Accueilli chaleureusement par les populations locales, le diplomate français a constaté l’ampleur des travaux réalisés en quatre ans. Vêtu du traditionnel boubou leppi et coiffé du célèbre bonnet pouto du Fouta-Djalon, Luc Briard a salué un projet qui a considérablement réduit les corvées d’eau pour les ménages. Les femmes, notamment, étaient autrefois contraintes de parcourir des kilomètres pour trouver de l’eau potable.

Escale à Pellel Bantan

En route vers Timbi Madina, le diplomate français a fait escale dans le district de Pellel Bantan, qui a bénéficié en 2018 du premier système d’adduction d’eau potable de la sous-préfecture de Timbi Tounni. Il a visité l’école primaire de Pellel Bantan, construite en 1992 et récemment agrandie par la construction de trois nouvelles salles de classe, avec l’appui financier de l’association française, La Guilde.

La délégation a mis cap sur Timbi Madina, sous-préfecture voisine, où elle a été accueillie par les autorités administratives et les populations locales.

Placée sous le slogan « L’eau, c’est la vie », la cérémonie a connu la pose de la première pierre du projet d’extension et de réhabilitation du réseau d’eau potable. Le président de l’ADTTF, Abdoulaye Bah, a expliqué l’objectif du projet : « Il existe déjà un réseau d’eau à Timbi Madina, nous voulons le renforcer. Le projet se déroulera en plusieurs phases, selon les financements mobilisés auprès des bailleurs ».
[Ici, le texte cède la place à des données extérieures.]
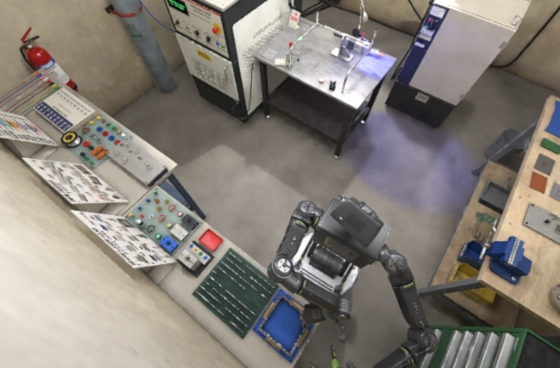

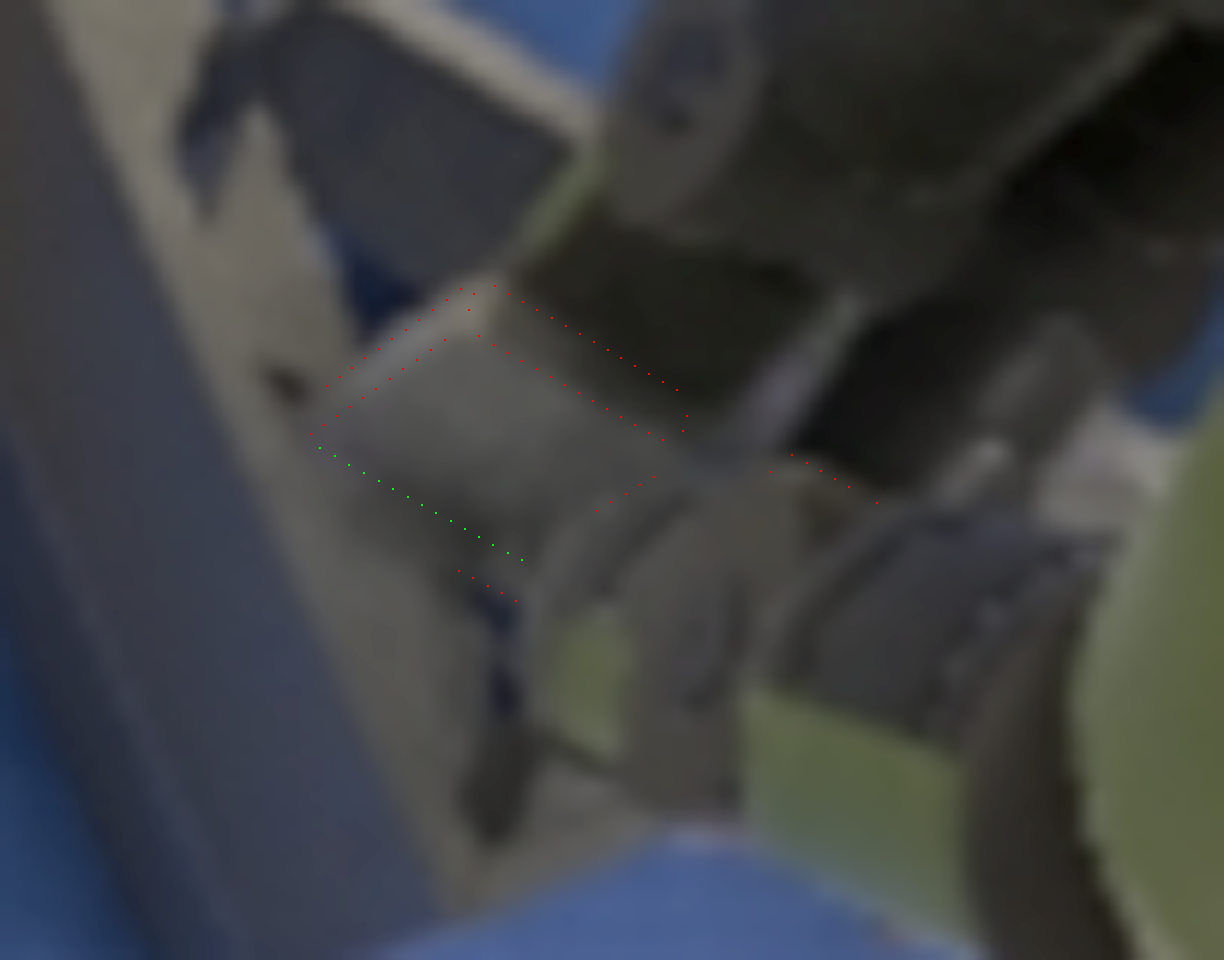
La première phase prévoit la restructuration du système actuel, la réalisation d’au moins deux nouveaux forages et la construction d’un château d’eau qui va centraliser l’eau pompée. Les phases suivantes porteront sur l’extension du réseau, afin de couvrir toute la sous-préfecture.

Un exemple à suivre

Directeur général du SNAPE (Service national d’aménagement des points d’eau), Aladji Fodé Kaba a rappelé que l’initiative est des ressortissants vivant à l’étranger. « Ce sont des natifs de Timbi Tounni qui ont initié ce projet. Le SNAPE les accompagne sur le plan technique et de l’ingénierie, notamment dans la connaissance du sous-sol ». Aladji Fodé Kaba appelle la diaspora guinéenne à s’inspirer de cette initiative citoyenne. « Il ne faut pas toujours attendre l’État. Nous voulons dupliquer cette expérience à l’échelle nationale », a-t-il déclaré.

Le futur réseau d’adduction d’eau potable de Timbi Madina sera réalisé en quatre phases et devrait couvrir un rayon d’environ 50 kilomètres. Le projet est majoritairement financé par Hamap Humanitaire France. La cheffe de projet accès à l’eau et assainissement de l’ONG, Tamara Audonnet, a précisé que 200 000 euros sont déjà sécurisés grâce au soutien du Syndicat des eaux d’Île-de-France. « Nous prévoyons déjà plus de 20 kilomètres de réseau pour les premières phases. C’est un projet qui nécessitera plusieurs années de travail ainsi qu’une forte mobilisation des populations et des autorités locales », a-t-elle souligné.

Afin d’assurer un meilleur suivi et la pérennité des infrastructures, un logiciel de gestion du service de l’eau sera également créé par la start-up guinéenne : TCM développera un système adapté aux réalités de Timbi Tounni et Timbi Madina.

« Une initiative exemplaire »

Pour l’ambassadeur de France, sa visite visait surtout à mettre en valeur l’initiative portée par la diaspora guinéenne : « Ce projet a changé la vie des communautés, particulièrement celle des femmes qui étaient chargées de la corvée d’eau. Il améliore la santé, libère du temps pour l’éducation et favorise les activités économiques ». Le diplomate français s’est félicité de l’implication des collectivités territoriales françaises et des ONG partenaires dans la concrétisation du projet. « C’est une intelligence collective qui apporte des solutions locales à des besoins essentiels », a conclu Luc Briard.

Au nom des bénéficiaires, Djénabou Diallo a exprimé sa gratitude envers Hamap Humanitaire et l’Association pour le développement de Timbi Tounni en France. Elle a promis de veiller à la préservation des acquis.

La cérémonie s’est achevée par des prières et des bénédictions formulées par les leaders religieux de Timbi Madina pour la réussite et la pérennité du projet.